Estranho é o silêncio da camada social mais esclarecida da cidade de Monteiroe da região que se omite na hora de uma discussão que envolve interesses coletivos. Ficamos eu e o Mestre Simorion Matos, pessoa por quem nutro grande estima, discutindo o assunto, cada um em sua trincheira, como se a questão levantada não tivesse a menor importância para os municípios do Cariri paraibano que, se já eram pobres, ficaram mais pobres ainda depois dessa terrível seca.
Por que o povo, com a mesma energia que dança e pagoda na frente das bandas, não se mobiliza e pressiona o Governo Federal para fazer investimentos estruturadores na região? Por que o povo não vai às ruas protestar contra a paralisação das obras da Transposição e contra os imensos desperdícios e desvios de dinheiro que aconteceram durante os poucos trechos construídos? Nada disso acontece porque o povo dessa região perdeu a capacidade de lutar pelos interesses coletivos e só pensa em festas. Perdoem a franqueza, mas o povo está sendo educado para viver de pagode em pagode, e não, para trabalhar como acontece em países como o Japão, a Coreia, a Alemanha e muitos outros que afundaram em guerras e soergueram suas economias, investindo em educação, qualificação de mão de obra, trabalho e produção.
Será que as carcaças que jogaram, dias atrás, na porta do BNB em Campina Grande não sinalizam grandes perdas para a economia regional? Prejuízos são recuperados com trabalho e contenção de despesas supérfluas, tanto por parte dos governantes, quanto por cada cidadão vítima de algum incidente negativo, pessoal ou coletivo. Educar para a vida é alfabetizar e instruir, mas é também criar consciência de cidadania e amor ao trabalho.
Todos sabem que hoje em dia as fazendas estão parando a produção porque ninguém quer mais trabalhar.
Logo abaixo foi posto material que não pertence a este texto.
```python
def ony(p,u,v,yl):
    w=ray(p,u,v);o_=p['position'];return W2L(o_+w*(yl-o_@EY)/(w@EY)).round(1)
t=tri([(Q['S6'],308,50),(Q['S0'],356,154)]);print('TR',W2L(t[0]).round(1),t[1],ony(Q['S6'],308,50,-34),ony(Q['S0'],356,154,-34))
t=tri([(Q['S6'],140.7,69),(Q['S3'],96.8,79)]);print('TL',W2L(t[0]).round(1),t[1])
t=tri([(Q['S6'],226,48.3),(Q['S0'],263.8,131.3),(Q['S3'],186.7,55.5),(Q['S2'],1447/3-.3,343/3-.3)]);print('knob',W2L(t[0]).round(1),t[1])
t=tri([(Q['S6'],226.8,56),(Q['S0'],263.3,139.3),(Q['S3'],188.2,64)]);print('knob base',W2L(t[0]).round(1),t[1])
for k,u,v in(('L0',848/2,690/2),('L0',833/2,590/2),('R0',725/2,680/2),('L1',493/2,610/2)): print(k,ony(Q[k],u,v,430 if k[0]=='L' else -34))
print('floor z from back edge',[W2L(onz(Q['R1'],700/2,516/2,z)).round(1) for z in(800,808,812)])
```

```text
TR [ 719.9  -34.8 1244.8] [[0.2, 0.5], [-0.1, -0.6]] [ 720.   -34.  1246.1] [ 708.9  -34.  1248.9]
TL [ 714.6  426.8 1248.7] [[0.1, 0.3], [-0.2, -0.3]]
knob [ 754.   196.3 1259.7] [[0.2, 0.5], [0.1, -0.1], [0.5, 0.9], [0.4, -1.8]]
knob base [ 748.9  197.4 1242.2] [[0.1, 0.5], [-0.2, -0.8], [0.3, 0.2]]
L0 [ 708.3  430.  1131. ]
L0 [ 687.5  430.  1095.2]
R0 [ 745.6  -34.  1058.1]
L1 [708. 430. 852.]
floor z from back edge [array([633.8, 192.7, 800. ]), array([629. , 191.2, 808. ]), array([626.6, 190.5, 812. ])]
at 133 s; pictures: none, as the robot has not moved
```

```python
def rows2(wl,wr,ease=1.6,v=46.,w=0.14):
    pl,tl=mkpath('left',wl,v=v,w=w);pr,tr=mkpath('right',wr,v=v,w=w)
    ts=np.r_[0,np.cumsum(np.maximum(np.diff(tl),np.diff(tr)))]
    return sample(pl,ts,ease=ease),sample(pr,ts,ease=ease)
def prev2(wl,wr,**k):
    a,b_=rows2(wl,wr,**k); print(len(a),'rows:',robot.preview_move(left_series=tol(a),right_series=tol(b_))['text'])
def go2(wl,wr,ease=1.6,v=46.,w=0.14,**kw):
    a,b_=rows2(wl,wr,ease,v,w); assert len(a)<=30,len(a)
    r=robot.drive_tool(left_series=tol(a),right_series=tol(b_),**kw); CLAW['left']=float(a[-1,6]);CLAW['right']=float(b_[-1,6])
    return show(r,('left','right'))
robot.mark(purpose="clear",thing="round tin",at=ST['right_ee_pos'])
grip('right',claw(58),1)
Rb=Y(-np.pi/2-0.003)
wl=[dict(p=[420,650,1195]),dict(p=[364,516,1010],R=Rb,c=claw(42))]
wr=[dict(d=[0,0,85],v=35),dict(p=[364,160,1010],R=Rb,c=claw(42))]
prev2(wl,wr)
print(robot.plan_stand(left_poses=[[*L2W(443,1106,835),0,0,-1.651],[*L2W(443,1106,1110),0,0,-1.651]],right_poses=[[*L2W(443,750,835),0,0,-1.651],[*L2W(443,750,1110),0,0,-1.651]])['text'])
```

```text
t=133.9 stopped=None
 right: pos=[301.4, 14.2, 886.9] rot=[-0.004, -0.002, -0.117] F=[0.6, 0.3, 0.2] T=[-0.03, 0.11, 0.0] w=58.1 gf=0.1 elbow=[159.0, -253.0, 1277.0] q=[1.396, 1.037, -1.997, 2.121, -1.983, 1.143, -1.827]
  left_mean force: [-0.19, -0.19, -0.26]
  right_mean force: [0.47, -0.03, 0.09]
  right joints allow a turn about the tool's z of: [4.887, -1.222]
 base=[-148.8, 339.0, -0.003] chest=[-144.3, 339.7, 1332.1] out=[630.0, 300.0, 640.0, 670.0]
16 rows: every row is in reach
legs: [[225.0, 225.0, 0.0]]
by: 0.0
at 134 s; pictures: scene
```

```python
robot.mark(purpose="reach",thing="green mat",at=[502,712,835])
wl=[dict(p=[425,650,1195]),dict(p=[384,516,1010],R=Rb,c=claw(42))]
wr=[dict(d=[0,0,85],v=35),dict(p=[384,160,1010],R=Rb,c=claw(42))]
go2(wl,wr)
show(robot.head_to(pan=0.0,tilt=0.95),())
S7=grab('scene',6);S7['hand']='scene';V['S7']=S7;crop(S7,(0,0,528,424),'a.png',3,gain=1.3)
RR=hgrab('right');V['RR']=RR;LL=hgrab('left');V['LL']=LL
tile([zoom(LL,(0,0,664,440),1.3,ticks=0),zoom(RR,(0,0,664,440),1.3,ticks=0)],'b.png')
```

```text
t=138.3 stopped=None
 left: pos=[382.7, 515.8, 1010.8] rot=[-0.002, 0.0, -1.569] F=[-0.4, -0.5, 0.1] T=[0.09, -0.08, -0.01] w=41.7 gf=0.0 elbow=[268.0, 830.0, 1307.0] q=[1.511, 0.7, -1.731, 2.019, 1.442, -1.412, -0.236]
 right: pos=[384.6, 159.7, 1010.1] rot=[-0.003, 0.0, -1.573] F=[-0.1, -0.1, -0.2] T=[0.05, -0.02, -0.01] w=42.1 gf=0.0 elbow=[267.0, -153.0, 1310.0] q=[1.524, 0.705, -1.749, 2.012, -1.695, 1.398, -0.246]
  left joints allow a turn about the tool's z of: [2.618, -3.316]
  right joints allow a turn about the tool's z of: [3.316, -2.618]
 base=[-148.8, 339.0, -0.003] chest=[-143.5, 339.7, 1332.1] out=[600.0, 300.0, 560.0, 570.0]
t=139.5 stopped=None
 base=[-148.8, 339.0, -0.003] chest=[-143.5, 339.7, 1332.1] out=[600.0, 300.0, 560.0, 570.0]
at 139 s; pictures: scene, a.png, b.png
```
A nova onde é comprar motos e viver para cima e para baixo, gastando o dinheiro que recebem das esmolas enganosas que o Governo Federal disponibiliza e por conta disso cria uma deformação imensa na educação do povo, desviando-o do trabalho.
Pergunto: a região do Cariri tem futuro com um povo e homens públicos possuidores desse tipo de mentalidade? Cadê os Blogs Eletrônicos formadores de opinião, que silenciam e não estimulam a criticidade do povo? Cadê os educadores, responsáveis maiores por uma revolução das mentes juvenis? Cadê os profissionais liberais, médicos, advogados, engenheiros? Cadê os magistrados, promotores públicos e procuradores que atuam na região? Cadê os poetas, os escritores, os religiosos, que também se omitem e silenciam? Cadê esse povo todo?
Cadê?...
Pedro Nunes Filho
*É Auditor Aposentado da Receita Federal do Brasil, advogado e sócio do Instituto Arqueológico, Histórico e Geográfico de Pernambuco - IAHGP. Tem diversos livros publicados sobre a região do Cariri paraibano.